LIVROS E BICHOS

Este é o blog da Tércia Montenegro, dedicado preferencialmente a livros e bichos - mas o internauta munido de paciência também encontrará outros assuntos.

quarta-feira, 23 de novembro de 2011

Por um mundo de silêncio

Crônica publicada hoje, no jornal O Povo. Disponível também em http://www.opovo.com.br/app/opovo/opiniao/2011/11/23/noticiaopiniaojornal,2340372/por-um-mundo-de-silencio.shtml

POR UM MUNDO DE SILÊNCIO


            Já sabemos que a vida moderna é incrivelmente barulhenta. Mas como se não bastassem os ruídos de motor e as insistências de buzinas com os quais a maioria das pessoas se acostumou, a tecnologia parece alimentar novos e irritantes sons. São alarmes e guinchos enlouquecidos por garagens e estacionamentos, toques de celular nos estilos os mais absurdos (com músicas toscas, choro de bebê, hinos futebolísticos ou som de derrapagem de pneus), e o curioso é que os proprietários de tais máquinas nunca se constrangem por invadir, com suas explosões sonoras, o que antes era um pacífico silêncio.
            Ao contrário, soa “normal” que alguém se agite e produza ruídos como um frenético, e na falta (ou descanso fugidio) das máquinas, sente-se um desespero por falar, puxar conversa, tossir ou bater o pé, qualquer coisa que ultrapasse o hiato silencioso – sinal de angústia para muitos.
            Talvez os barulhentos considerem o silêncio um tipo de tristeza ou de morte; por isso, disfarçam, produzindo apitos, vozes ou cicios. Tudo vale para espantar o fantasma do vazio auditivo: banda de forró com refrão esganiçado, tv ligada o tempo inteiro, rádio na cozinha, mp3 durante o passeio, “som ambiente” em restaurantes e hotéis... Somos tão bombardeados sonoramente, que nem atentamos mais. Entretanto, mesmo que a percepção momentânea ignore o estresse, o corpo sofre.
            Biologicamente, devemos rejeitar ruídos metálicos, estridentes e artificiais. Não é possível que a pulsação cardíaca se mantenha estável, por exemplo, dentro de um carro em que há diversas sirenes (sensor de velocidade, sensor de ré, paineis falantes etc), até porque cada uma delas parece feita para estourar os miolos como se fossem bolhas.
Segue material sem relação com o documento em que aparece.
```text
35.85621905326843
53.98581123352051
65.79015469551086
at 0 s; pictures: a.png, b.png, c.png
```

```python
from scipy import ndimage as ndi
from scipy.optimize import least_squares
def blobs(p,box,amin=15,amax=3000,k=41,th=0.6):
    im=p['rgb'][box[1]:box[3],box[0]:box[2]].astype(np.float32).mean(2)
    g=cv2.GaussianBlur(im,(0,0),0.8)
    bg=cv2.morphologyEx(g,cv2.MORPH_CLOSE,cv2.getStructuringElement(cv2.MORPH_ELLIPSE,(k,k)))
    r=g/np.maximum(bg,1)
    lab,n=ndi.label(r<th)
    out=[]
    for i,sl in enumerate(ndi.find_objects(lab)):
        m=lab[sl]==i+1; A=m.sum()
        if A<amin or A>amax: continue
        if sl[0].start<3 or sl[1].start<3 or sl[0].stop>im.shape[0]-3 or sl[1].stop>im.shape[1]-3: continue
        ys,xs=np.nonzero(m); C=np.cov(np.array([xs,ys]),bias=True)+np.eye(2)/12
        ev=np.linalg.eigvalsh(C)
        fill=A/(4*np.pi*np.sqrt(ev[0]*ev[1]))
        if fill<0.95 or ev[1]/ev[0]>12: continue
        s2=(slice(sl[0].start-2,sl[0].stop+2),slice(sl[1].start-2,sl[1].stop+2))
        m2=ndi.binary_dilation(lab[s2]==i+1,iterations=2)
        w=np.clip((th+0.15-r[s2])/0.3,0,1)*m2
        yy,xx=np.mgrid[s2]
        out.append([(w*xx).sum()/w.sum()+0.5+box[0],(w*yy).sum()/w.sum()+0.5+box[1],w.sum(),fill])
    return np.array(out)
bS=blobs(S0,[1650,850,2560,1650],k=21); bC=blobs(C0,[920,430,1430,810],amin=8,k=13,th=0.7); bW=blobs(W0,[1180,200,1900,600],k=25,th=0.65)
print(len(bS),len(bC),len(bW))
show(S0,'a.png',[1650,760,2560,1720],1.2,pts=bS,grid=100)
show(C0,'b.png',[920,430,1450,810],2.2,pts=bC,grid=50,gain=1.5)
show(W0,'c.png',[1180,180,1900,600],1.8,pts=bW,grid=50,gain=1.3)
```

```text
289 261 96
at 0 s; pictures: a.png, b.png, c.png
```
Se alguém fabricasse tais dispositivos com melodias tranquilas, sons de pássaros ou violinos, seria diferente – mas essa ideia é inviável, e sabem por quê? Por que os empresários por trás das máquinas querem, em cada detalhe, nos afastar da natureza e da arte. Um dia não ouviremos mais bem-te-vis ou galos (quantas pessoas ainda os ouvem?) e teremos desaprendido a escutar as águas do mar e o vento nas palmeiras. E hoje a tecnologia, através dos seus usuários invasivos, já nos força a antecipar essa ocasião catastrófica: um futuro em que não teremos de jeito nenhum os sons meigos do mundo.
            Desconfio das pessoas tagarelas, dos inquietos com seus joguinhos que espocam em miniteclados – e detesto sinceramente os fãs de campainhas (o que há de errado com batidas na porta?). Por causa de todos eles, não me desfaço de dois pequenos milagres na forma de esponjinhas discretas: meus protetores auriculares, que escondo sob o cabelo durante reuniões tempestivas ou sempre que preciso me proteger do barulho –  esse lixo invisível de alta frequência.

Tércia Montenegro (escritora, fotógrafa e professora da UFC)

Um comentário:

  1. Como povo, nos falta educação para saber apreciar o valor do silêncio. Em muitas ocasiões, o silêncio "vale ouro", mas preferimos (des)gastar a tranquilidade com falas pobres.
    Só uma "correção" na crônica: o lixo sonoro é invisível, mas não é somente de alta frequência, ocupada toda faixa!